[llvm-dev] [RFC] Semi-Automatic clang-format of files with low frequency

Hal Finkel via llvm-dev llvm-dev at lists.llvm.org
Tue Jun 30 11:45:05 PDT 2020


On 6/30/20 1:19 PM, MyDeveloper Day via llvm-dev wrote:
> I 100% get that we might not like the decisions clang-format is 
> making, but how does one overcome this when adding new code? The 
> pre-merge checks enforce clang-formatting before commit and that's a 
> common review comment anyway for those who didn't join the pre-merge 
> checking group.


Those checks are advisory. I do not recall a case where 
thoughtfully-hand-formatted code was proposed, adhering to the coding 
guidelines, and a reviewer asked for the file to be run through 
clang-format.

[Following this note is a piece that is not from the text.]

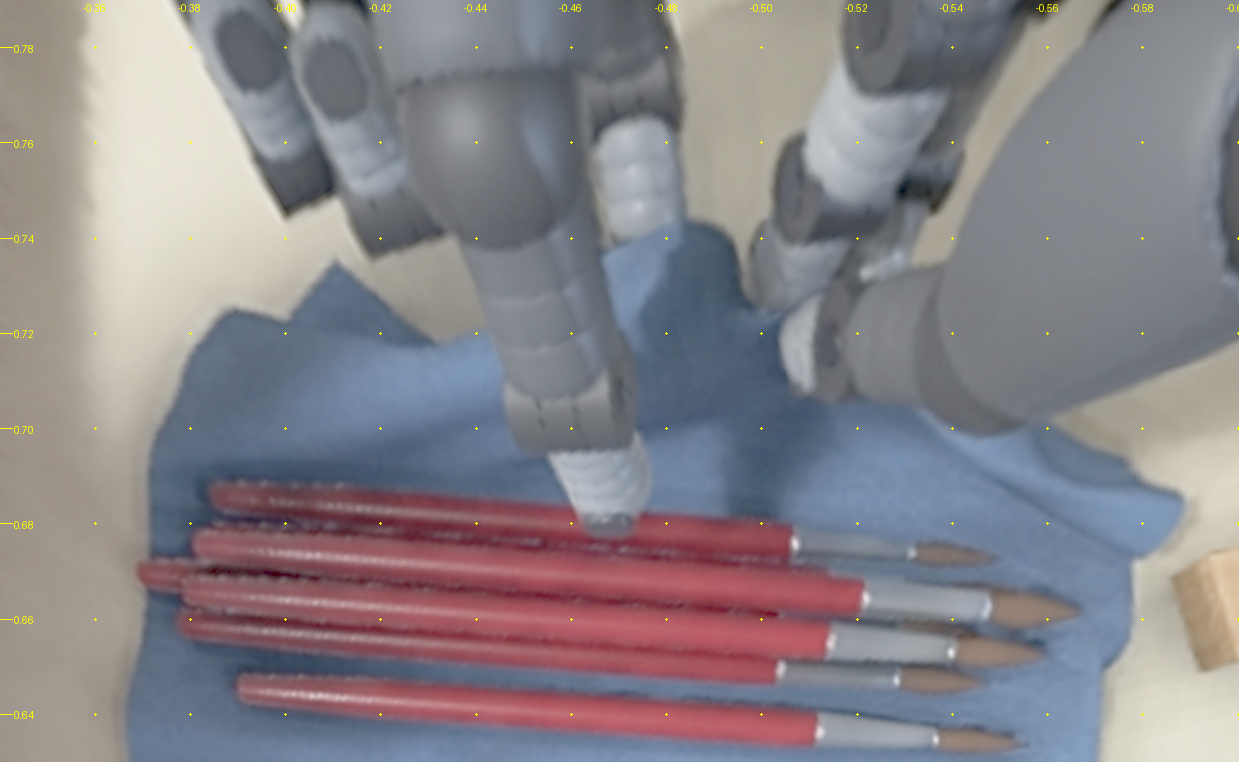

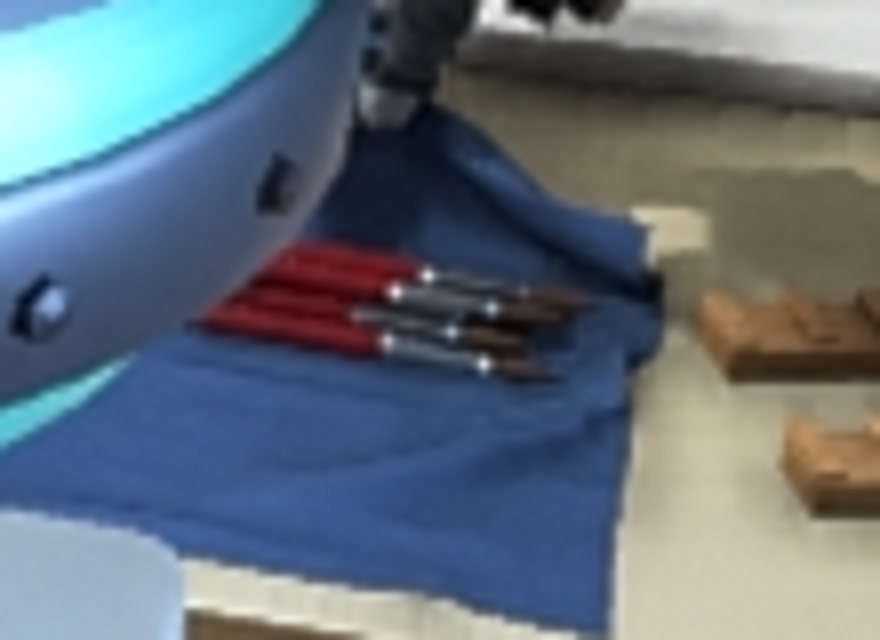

When the thoughtfully-formatted code does not match what 
clang-format would produce in such cases, it's generally obvious why. 
Normally, this request is made where the file is inconsistently 
formatted, or formatted in a way that obviously does not comply with our 
guidelines.

I've observed that there is a wide spectrum of developer preferences: 
some thoughtfully and deliberately format all of their code, others deal 
with formatting only when they feel like they absolutely must and are 
happy to have a tool that does anything consistent. Most people are 
probably somewhere in between.


> I'm just wondering are we not all following the same guidelines?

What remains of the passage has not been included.